When I set out to join the Harvey Relief effort, my mind was on the work that needed to be done and not necessarily the people that needed the help. For many different reasons, I’ve always had a love/hate relationship with “people”, but I’ve been praying for God to open my eyes to see people as He sees them. To see each person as special, that each person has value, and that each and every person is worth the outstretched hand; the extra mile.

On the first night in Houston, Holly began speaking about the reality the Williams family was and still is facing and I broke down. That night God began working in me the way He planned to during my trip. Over the next few days while serving in Houston, God laid out clearly and boldly that I didn’t just need Him in times of trial and tribulation. I found myself leaning on Him for strength, comfort, wisdom, and a heart for others. I was leaning on God when everything in my life was good, which is a weakness in my walk with the Lord. One of the biggest encouragements to me was the joy that was coming from this family who literally lost everything. Their faith in God was still so strong during this time of despair. It made me evaluate my own faith, and opened up deeper communications between God and I.

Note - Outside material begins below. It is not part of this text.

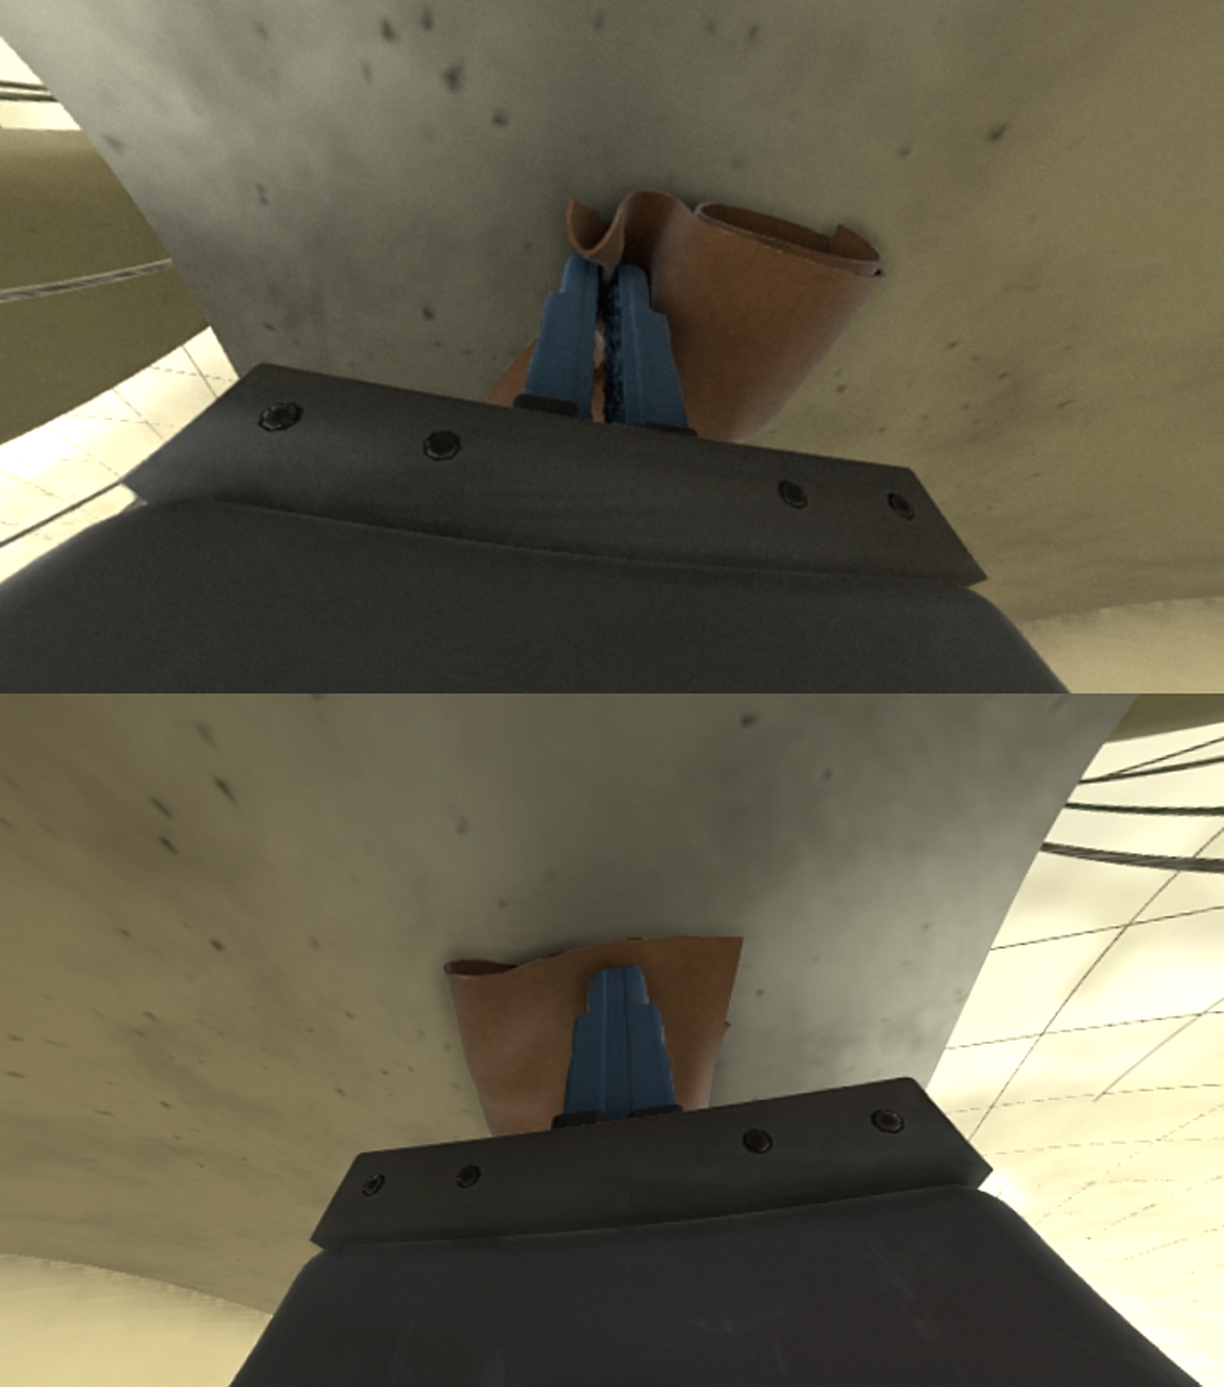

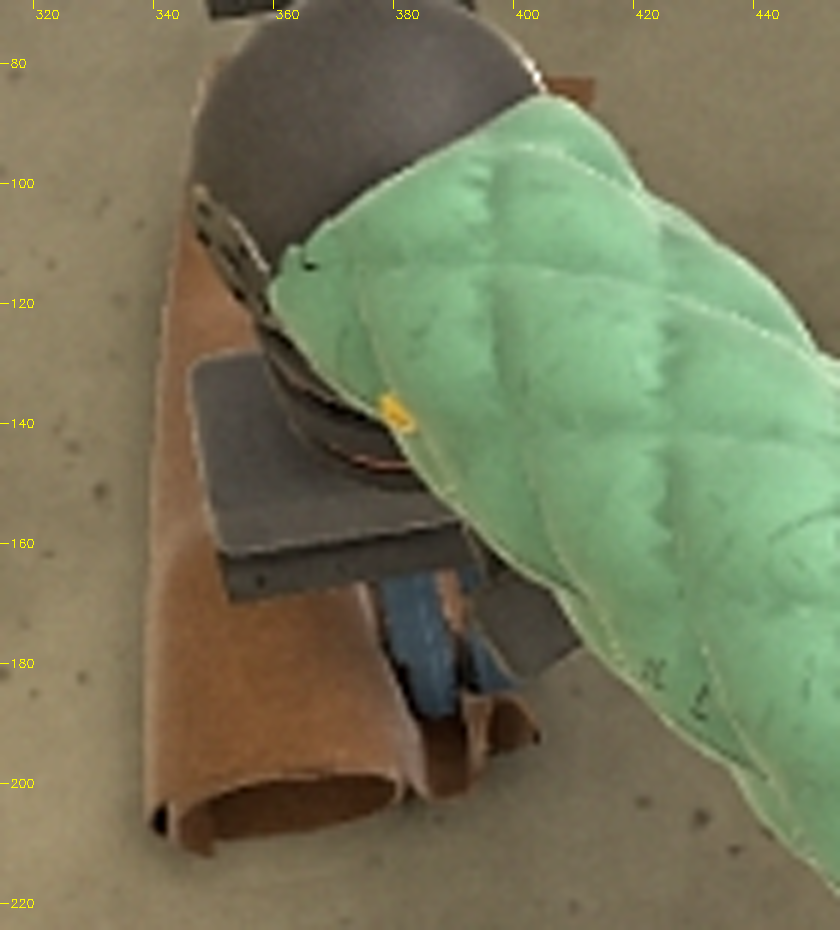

On the last day of the trip, there was a testimony given that touched me deep to my soul. I related with this person in so many ways, and to see his passion for the Lord was an encouragement and inspiration in itself. However, one particular part had me furious at God for even putting me in the same room with him. This person had committed an act that I was a victim of in my own life. I was confused, angry, and just all around upset. That is until he began making amends to EVERY victim (not just theirs) from EVERY perpetrator. God used this one person’s testimony to break the chains that I have been living under restraint for 20 years. God put this person in my life to show me that He loves everyone, not just who I think He should, and that we all can receive His grace. I thought I had freed myself from owning any faults in what happened to me. It wasn’t until this one incredible person gave their testimony that it truly sank in.

I set out on this trip to do physical labor. I left the trip with a renewed heart for people, a freed soul, and a calling from God to return to Houston to continue serving His people and to see how else He will transform me.